Как часто бывает в жизни, дальнейший ход событий определила судьба. Одну из читательниц "Крестового похода против Грааля" моя книга восхитила, и она рассказала о ней Карлу-Марии Виллигуту. Я уже слыхал об этом человеке, но и представить себе не мог, что скоро мы с ним встретимся. Виллигут вступил в СС под псевдонимом Вайстор и имел чин штандартенфюрера. Обладая большим образованием, движимый необычайной работоспособностью он быстро стал одним из генераторов идей в Аненербе - учреждении, созданном Гиммлером для изучения наследия наших предков. Труды Аненербе были столь же разнообразны, сколь революционны.
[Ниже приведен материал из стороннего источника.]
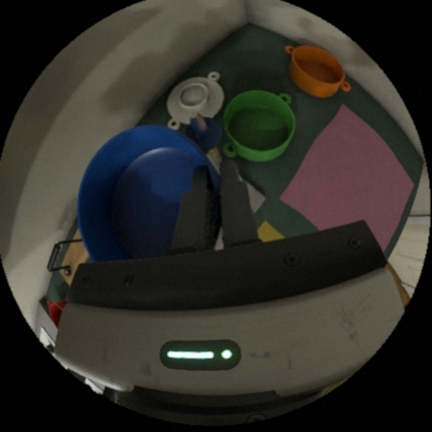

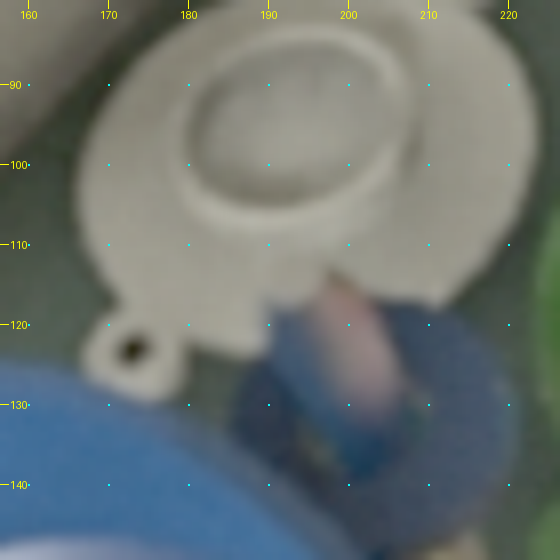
В то же время Виллигут явно был и одним из самых эксцентрических сотрудников этого учреждения. В ранней молодости он основал религию, которую назвал ариософией; вся она строилась вокруг речений одного немецкого пророка, дошедших в семейном предании самого Виллигута. За десять лет до вступления в СС он был заключен в приют для душевнобольных по причине мозгового шока. Враги пользовались этим предлогом, чтобы объявить его сумасшедшим, а последователи были убеждены, что ожесточение против их наставника служило доказательством справедливости его теорий. Со временем Виллигут стал пророком нового язычества, корни которого уходили в самые древние германские мифы, в самое чистое многобожие.
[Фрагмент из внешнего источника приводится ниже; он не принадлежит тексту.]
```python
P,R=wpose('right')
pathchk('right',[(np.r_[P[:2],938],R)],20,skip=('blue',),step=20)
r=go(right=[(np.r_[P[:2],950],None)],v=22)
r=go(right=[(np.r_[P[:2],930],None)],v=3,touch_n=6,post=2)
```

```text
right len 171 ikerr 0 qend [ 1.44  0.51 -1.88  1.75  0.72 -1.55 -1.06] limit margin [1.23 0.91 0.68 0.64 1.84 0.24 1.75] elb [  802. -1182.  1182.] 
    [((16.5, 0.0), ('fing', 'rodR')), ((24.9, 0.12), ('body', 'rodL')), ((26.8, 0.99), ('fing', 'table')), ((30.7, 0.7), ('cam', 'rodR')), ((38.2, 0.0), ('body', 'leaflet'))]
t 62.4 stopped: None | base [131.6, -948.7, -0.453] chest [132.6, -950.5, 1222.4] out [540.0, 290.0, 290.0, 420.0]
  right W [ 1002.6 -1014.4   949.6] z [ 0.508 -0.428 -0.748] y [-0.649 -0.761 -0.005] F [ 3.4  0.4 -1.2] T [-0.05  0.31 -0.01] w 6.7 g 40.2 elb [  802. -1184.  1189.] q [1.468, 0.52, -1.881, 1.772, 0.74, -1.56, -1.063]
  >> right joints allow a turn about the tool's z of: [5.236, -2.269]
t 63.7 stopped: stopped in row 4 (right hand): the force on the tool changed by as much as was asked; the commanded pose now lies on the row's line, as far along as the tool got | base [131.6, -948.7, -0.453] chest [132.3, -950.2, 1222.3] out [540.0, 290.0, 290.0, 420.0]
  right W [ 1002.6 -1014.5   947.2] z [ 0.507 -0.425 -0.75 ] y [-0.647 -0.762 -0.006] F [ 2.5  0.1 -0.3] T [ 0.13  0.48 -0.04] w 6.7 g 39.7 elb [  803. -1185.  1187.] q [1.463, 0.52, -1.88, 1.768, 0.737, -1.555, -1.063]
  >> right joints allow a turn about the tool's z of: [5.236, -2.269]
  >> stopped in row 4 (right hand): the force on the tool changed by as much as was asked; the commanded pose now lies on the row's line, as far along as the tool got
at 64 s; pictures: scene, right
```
Я дошел в своих изысканиях до такой стадии, когда для дальнейшего продвижения, а главным образом чтобы отражать нападки моих врагов, мне непременно требовалась солидная поддержка. Кроме того, я был убежден, что Аненербе сыграет ключевую роль в развитии исторических и расовых исследований. После многих попыток мне был доверен пост ассистента в Департаменте рас и колоний, находившемся под прямым руководством всемогущего Виллигута. Несколько месяцев спустя я официально вступил в СС. Тогда я в первый раз надел черную форму с эмблемой мертвой головы, и, должен признать, был этим весьма горд. Я шел по улицам Берлина и был уверен: теперь я не какой-нибудь человечишка, осужденный вечно ощипывать чертов хвост, как говорят французы. Я понял, что жизнь моя началась заново. Мне больше не придется прятаться за ширмой какой-то гостиницы или выдавать свои поиски за невинные прогулки на природе члена клуба юных туристов. Скоро в моем распоряжении будет достаточно возможностей явить истину перед глазами всего мира. И очень во многом я обязан был таким будущим своей форме с мертвой головой.
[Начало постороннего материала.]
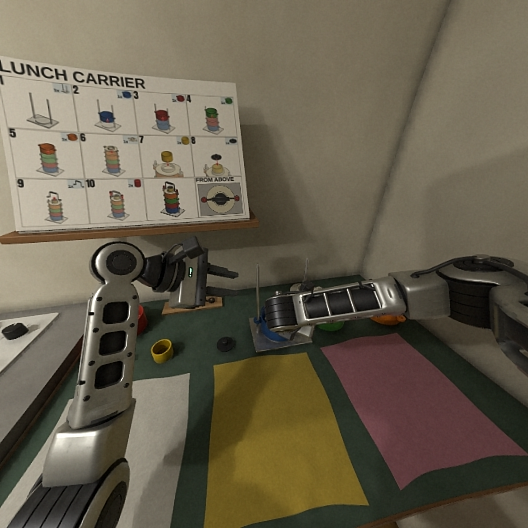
Я знал, что лично рейхсфюрер Гиммлер высоко оценил мою первую книгу. Ему показались убедительными мои доводы в пользу того, что катары были не христианами, а крещеными друидами. Если так, то их трагическая мужественная борьба связывалась с наидревнейшеми временами жизни германской нации. В Риме же следовало видеть наследника Иерусалима, притом отдавая себе отчет в том, что вечное противостояние лесных племен с пустынными решающим образом определяет раздел мира и населяющих его народов.

Я был единственным человеком в мире, который знал, что случилось с катарами после страшных казней, которым их предали, - единственным историком, напавшим на след беглецов из Монсегюра. Но мне еще не хватало некоторых деталей и прежде всего - дозволения тайно путешествовать для продолжения своих разысканий.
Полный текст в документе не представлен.